Container images become containers at runtime and in the case of Docker containers - images become containers when they run on Docker Engine. Available for both Linux and Windows-based applications, containerized software will always run the same, regardless of the infrastructure. Containers isolate software from its environment and ensure that it works uniformly despite differences for instance between development and staging.

Docker containers that run on Docker Engine:

Standard: Docker created the industry standard for containers, so they could be portable anywhere. 

Lightweight: Containers share the machine’s OS system kernel and therefore do not require an OS per application, driving higher server efficiencies and reducing server and licensing costs. 
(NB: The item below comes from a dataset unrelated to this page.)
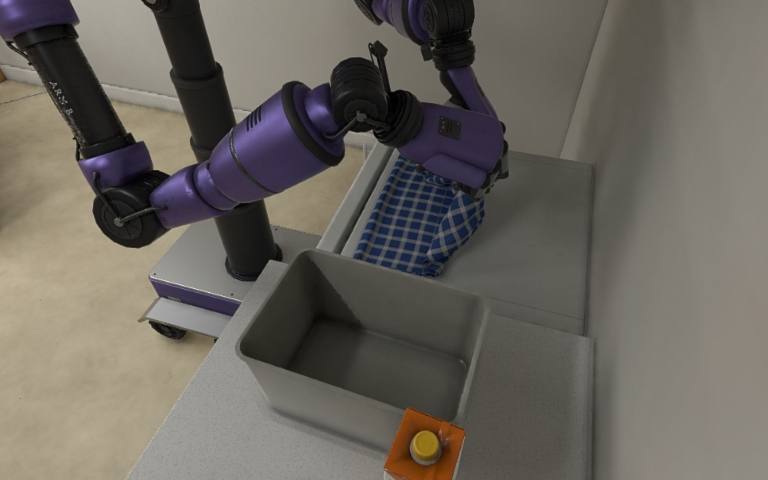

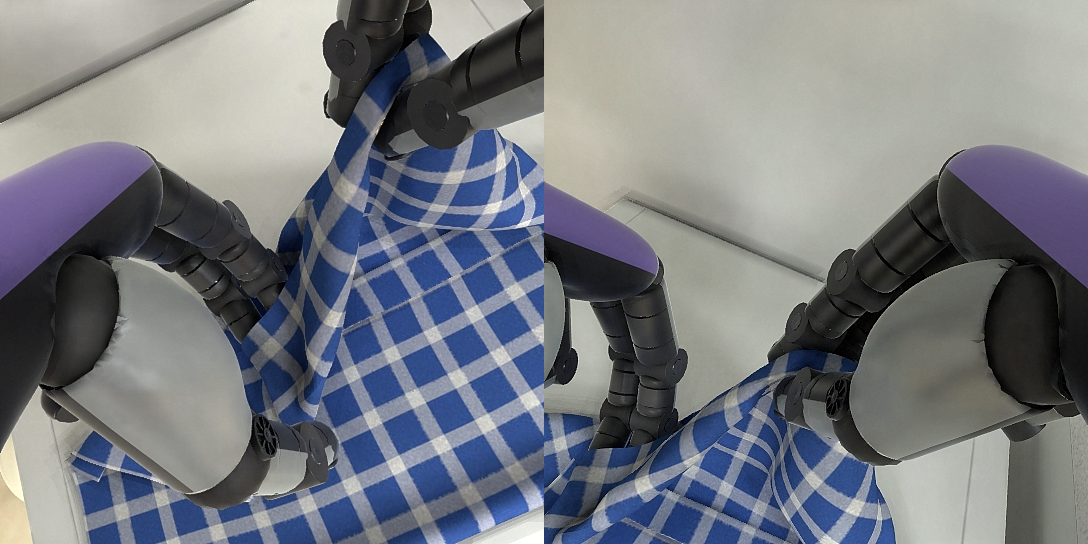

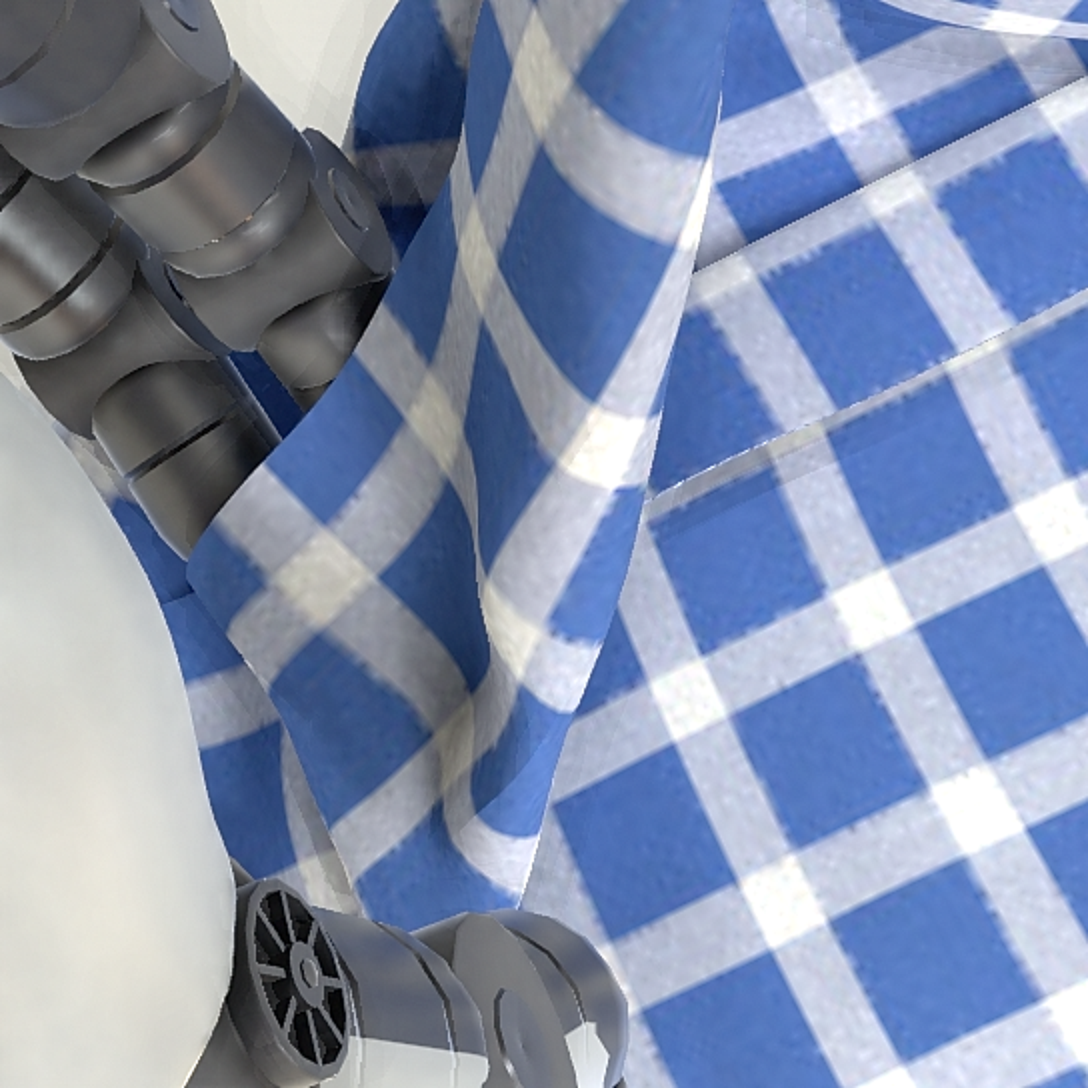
Secure: Applications are safer in containers and Docker provides the strongest default isolation capabilities in the industry



Docker Engine

Docker Engine powers millions of applications worldwide, providing a standardized packaging format for diverse applications. Docker Engine is the industry’s de facto container runtime that runs on various Linux (CentOS, Debian, Fedora, Oracle Linux, RHEL, SUSE, and Ubuntu) and Windows Server operating systems. Docker creates simple tooling and a universal packaging approach that bundles up all application dependencies inside a container which is then run on Docker Engine. Docker Engine enables containerized applications to run anywhere consistently on any infrastructure, solving “dependency hell” for developers and operations teams, and eliminating the “it works on my laptop!” problem.

Why use Docker engine? 

Accelerate Innovation - Docker Engine forms the common foundation underlying the Docker Enterprise platform, allowing developers and operators to turn ideas into reality quickly and securely.

Freedom of Choice - Docker Engine supports any type of application - legacy to cloud-native, monolithic to 12-factor - and works with multiple operating systems, across hybrid/multi-cloud and validated to work with Kubernetes CRI.

Intrinsic Security - Docker Engine is built with security in mind. With Docker Content Trust and FIPS 140-2 validation, Docker Engine users can run containerized applications in highly regulated environments.




Features & capabilities of Docker Engine

Powered by containerd - Built on the leading open source container runtime, a graduated project of the Cloud Native Computing Foundation (CNCF). Containerd implements Kubernetes Container Runtime Interface (CRI) and is widely adopted across public clouds and enterprises.

Integrated BuildKit - BuildKit is an open source tool that takes the instructions from a Dockerfile and ‘builds” a Docker image. This process can take a long time so BuildKit provides several architectural enhancements that makes it much faster, more precise and portable.

Docker CLI - The most popular way to interface with Docker containers is the Docker CLI - a simple, yet powerful client that greatly simplifies how you manage container instances through a clear set of commands.